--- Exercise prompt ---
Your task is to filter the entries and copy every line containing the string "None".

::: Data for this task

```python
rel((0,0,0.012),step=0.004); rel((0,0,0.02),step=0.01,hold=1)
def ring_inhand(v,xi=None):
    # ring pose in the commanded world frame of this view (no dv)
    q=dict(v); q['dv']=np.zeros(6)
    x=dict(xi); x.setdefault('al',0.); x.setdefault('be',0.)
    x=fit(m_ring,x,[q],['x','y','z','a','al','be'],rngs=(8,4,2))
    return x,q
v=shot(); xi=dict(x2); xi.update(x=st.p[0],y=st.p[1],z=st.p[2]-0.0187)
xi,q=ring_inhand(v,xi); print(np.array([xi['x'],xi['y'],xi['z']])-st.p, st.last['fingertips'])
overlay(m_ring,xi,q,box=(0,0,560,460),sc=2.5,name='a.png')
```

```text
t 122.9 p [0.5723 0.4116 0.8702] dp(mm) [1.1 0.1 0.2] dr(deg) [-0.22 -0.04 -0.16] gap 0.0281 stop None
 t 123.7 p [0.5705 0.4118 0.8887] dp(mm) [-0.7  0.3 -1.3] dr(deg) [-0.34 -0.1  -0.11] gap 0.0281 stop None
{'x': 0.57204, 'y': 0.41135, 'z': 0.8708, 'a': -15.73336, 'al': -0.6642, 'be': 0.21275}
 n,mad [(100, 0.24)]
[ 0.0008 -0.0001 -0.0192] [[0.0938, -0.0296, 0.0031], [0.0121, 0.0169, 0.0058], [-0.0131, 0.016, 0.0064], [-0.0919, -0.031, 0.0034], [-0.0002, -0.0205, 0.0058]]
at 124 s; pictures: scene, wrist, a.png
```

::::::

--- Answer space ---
def ring_inhand(v,xi=None):
t 122.9 p [0.5723 0.4116 0.8702] dp(mm) [1.1 0.1 0.2] dr(deg) [-0.22 -0.04 -0.16] gap 0.0281 stop None
 t 123.7 p [0.5705 0.4118 0.8887] dp(mm) [-0.7  0.3 -1.3] dr(deg) [-0.34 -0.1  -0.11] gap 0.0281 stop None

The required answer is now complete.